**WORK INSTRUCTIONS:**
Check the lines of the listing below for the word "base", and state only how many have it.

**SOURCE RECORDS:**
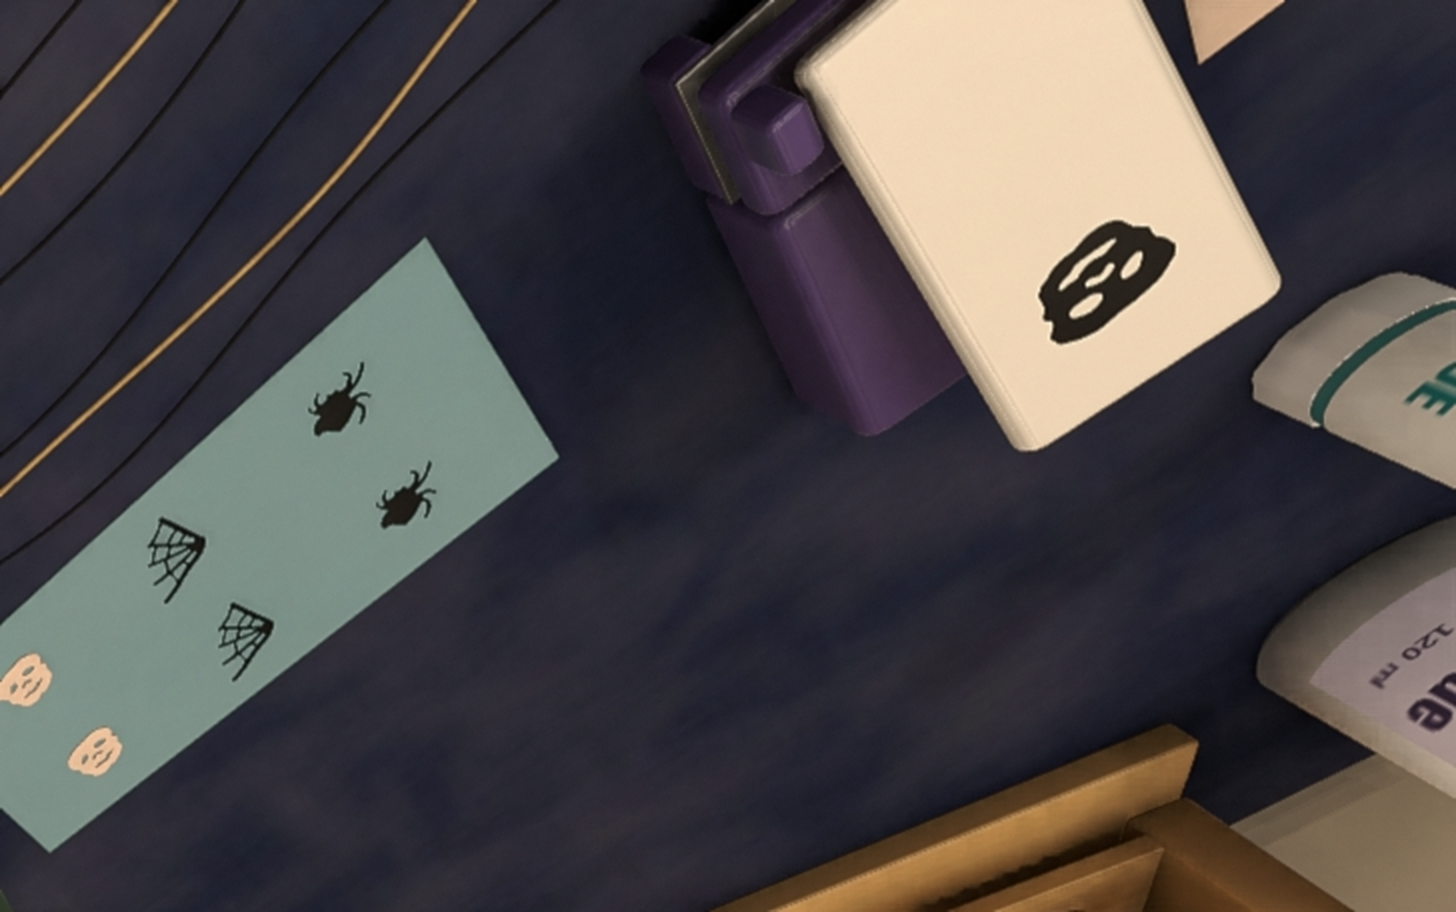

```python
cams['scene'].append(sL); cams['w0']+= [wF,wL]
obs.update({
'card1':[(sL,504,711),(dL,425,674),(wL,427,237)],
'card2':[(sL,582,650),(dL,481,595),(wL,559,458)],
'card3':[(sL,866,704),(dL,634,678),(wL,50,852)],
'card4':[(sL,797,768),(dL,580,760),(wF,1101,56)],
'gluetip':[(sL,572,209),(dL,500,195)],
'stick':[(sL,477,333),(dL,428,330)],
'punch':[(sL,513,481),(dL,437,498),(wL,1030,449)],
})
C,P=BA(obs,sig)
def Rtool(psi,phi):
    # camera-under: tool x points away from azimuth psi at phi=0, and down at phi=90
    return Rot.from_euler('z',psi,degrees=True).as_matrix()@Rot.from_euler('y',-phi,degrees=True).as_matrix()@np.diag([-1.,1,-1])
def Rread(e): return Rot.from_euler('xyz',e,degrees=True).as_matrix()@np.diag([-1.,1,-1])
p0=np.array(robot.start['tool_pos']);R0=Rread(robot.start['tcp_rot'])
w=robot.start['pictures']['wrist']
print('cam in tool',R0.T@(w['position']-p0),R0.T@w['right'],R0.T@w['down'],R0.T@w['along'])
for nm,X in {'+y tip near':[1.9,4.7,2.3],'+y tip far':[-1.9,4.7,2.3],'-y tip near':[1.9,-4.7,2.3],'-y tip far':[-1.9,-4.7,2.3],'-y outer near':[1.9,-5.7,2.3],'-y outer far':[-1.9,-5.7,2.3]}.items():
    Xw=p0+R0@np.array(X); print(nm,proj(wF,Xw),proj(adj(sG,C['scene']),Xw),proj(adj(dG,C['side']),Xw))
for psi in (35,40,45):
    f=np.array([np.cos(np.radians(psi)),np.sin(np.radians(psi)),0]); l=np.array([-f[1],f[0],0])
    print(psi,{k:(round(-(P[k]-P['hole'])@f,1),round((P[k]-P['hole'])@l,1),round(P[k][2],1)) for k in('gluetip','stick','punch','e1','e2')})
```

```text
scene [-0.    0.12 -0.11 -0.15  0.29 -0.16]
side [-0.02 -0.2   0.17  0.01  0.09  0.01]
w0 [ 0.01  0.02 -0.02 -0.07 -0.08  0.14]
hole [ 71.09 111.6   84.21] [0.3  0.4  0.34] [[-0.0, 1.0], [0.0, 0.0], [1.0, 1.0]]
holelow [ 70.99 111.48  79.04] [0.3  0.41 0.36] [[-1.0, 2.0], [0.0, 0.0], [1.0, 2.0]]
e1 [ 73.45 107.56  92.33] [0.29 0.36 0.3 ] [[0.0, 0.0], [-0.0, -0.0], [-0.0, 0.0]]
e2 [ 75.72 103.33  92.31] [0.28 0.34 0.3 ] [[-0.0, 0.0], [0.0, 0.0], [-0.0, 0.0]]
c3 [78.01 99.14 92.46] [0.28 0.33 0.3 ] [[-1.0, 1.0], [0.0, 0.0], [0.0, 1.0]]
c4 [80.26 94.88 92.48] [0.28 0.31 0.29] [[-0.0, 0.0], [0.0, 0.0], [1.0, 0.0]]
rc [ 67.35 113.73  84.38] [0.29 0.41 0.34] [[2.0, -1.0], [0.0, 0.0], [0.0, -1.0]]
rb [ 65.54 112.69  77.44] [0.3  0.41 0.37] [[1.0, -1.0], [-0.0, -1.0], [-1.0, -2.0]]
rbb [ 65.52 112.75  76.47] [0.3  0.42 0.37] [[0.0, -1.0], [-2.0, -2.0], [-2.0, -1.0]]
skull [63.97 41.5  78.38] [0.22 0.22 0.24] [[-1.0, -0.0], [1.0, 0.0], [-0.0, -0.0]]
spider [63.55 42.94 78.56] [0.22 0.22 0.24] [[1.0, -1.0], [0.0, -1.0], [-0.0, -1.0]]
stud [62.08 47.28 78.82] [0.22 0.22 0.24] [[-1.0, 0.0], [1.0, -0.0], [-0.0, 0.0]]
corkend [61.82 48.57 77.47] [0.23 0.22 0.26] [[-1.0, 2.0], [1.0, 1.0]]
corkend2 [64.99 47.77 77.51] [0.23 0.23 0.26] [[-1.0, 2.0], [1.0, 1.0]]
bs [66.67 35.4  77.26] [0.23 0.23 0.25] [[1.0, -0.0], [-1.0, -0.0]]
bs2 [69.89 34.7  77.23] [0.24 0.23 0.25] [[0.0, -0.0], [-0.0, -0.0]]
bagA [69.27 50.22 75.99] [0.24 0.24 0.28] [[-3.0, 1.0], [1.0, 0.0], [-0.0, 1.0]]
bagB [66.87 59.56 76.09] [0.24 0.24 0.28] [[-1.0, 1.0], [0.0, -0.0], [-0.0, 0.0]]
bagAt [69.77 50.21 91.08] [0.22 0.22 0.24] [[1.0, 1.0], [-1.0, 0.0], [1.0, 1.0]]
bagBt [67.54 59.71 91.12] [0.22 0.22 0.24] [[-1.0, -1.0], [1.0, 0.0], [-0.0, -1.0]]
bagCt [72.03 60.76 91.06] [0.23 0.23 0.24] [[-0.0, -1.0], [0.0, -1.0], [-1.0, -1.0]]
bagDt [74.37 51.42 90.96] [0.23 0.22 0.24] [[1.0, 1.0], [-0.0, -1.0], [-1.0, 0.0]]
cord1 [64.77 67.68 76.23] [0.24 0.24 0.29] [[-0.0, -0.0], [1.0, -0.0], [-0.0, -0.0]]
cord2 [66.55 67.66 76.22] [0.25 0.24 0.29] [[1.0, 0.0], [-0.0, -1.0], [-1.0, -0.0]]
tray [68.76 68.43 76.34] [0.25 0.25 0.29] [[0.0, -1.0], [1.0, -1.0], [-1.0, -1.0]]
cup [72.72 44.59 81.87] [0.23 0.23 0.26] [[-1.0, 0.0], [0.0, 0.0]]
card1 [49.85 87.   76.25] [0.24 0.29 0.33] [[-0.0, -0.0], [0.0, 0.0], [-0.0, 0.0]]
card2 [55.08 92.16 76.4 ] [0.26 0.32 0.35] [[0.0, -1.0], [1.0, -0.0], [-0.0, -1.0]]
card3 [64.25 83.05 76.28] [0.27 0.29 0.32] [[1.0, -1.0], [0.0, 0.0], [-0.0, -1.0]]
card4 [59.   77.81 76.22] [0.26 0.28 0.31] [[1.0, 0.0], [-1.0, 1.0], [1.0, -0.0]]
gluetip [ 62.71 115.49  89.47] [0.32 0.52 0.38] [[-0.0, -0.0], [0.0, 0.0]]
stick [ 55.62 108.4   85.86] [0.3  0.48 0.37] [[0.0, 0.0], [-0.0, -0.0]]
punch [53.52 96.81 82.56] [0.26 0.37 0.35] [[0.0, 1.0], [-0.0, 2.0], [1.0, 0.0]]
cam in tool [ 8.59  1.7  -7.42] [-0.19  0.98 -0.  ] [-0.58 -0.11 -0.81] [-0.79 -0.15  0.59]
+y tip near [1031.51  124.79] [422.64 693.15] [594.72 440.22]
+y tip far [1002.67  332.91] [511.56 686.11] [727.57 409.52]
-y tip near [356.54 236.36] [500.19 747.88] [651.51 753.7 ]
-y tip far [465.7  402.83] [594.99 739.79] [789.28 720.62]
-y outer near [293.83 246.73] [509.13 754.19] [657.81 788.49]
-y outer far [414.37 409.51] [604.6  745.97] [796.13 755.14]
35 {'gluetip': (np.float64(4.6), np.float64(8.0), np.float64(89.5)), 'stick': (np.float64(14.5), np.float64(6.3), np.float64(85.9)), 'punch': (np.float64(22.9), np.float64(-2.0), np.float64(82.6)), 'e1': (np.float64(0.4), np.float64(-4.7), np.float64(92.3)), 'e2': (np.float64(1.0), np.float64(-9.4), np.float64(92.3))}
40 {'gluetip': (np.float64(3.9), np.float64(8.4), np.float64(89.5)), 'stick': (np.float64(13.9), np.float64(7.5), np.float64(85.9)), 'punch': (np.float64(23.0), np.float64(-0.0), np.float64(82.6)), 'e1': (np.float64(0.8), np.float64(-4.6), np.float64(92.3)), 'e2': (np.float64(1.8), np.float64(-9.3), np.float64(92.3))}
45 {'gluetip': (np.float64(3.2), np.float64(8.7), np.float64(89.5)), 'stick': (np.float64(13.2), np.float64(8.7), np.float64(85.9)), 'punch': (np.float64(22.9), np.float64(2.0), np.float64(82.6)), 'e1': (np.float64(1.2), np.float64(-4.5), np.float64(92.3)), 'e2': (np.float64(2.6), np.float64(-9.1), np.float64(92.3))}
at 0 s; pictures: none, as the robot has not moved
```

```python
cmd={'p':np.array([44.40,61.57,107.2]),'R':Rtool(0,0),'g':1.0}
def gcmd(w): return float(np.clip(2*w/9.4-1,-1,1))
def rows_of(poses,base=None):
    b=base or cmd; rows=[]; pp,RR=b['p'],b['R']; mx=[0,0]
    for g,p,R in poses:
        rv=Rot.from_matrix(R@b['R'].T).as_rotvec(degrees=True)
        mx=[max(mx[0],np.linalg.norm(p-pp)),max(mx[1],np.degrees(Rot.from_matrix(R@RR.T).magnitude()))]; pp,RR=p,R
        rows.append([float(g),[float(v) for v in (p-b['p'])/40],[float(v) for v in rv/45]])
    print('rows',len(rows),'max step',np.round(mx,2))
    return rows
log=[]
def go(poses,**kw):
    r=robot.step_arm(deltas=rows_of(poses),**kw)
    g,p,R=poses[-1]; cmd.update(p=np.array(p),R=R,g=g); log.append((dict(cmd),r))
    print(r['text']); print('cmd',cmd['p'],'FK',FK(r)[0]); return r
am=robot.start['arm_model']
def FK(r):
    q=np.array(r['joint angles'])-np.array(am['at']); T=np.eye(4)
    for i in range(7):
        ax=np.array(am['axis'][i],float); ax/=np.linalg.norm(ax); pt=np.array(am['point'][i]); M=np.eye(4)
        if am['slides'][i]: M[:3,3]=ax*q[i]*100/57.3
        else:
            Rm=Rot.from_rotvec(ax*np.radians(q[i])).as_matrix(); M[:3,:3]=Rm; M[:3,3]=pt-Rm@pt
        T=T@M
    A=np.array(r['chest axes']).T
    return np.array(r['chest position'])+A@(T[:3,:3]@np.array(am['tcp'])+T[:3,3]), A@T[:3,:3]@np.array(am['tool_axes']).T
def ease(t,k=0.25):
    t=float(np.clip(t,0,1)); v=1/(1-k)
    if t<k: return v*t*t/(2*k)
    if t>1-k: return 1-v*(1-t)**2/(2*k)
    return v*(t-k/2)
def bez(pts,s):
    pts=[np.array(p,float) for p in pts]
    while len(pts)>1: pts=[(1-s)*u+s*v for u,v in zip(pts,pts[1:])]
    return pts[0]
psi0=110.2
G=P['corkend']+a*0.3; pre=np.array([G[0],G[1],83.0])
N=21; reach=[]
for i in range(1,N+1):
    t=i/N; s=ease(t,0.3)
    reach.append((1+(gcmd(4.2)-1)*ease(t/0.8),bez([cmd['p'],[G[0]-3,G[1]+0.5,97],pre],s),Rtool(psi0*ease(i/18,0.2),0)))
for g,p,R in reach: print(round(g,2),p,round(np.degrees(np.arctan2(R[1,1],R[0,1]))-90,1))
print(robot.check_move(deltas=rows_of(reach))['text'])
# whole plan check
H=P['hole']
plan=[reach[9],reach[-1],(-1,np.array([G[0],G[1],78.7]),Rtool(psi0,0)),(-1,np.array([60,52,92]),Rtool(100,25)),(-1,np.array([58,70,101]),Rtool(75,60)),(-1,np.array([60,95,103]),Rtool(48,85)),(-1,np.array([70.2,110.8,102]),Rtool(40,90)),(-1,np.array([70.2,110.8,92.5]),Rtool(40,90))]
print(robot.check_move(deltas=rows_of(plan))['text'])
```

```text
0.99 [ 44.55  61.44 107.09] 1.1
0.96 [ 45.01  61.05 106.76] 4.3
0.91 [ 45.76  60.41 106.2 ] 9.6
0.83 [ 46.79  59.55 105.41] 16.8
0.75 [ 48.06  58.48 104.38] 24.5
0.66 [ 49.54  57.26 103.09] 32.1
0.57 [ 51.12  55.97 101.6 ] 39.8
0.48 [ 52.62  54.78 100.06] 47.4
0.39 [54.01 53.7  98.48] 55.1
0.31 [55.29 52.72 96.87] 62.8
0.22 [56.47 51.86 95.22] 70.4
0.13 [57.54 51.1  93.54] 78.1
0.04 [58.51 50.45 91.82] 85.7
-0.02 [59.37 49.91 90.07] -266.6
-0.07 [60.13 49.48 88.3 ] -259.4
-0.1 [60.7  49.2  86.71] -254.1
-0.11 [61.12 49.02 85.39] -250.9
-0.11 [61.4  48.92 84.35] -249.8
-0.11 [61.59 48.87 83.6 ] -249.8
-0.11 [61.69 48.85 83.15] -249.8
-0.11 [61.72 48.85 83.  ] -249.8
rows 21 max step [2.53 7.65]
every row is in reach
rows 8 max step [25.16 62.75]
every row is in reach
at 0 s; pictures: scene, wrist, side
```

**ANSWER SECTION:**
2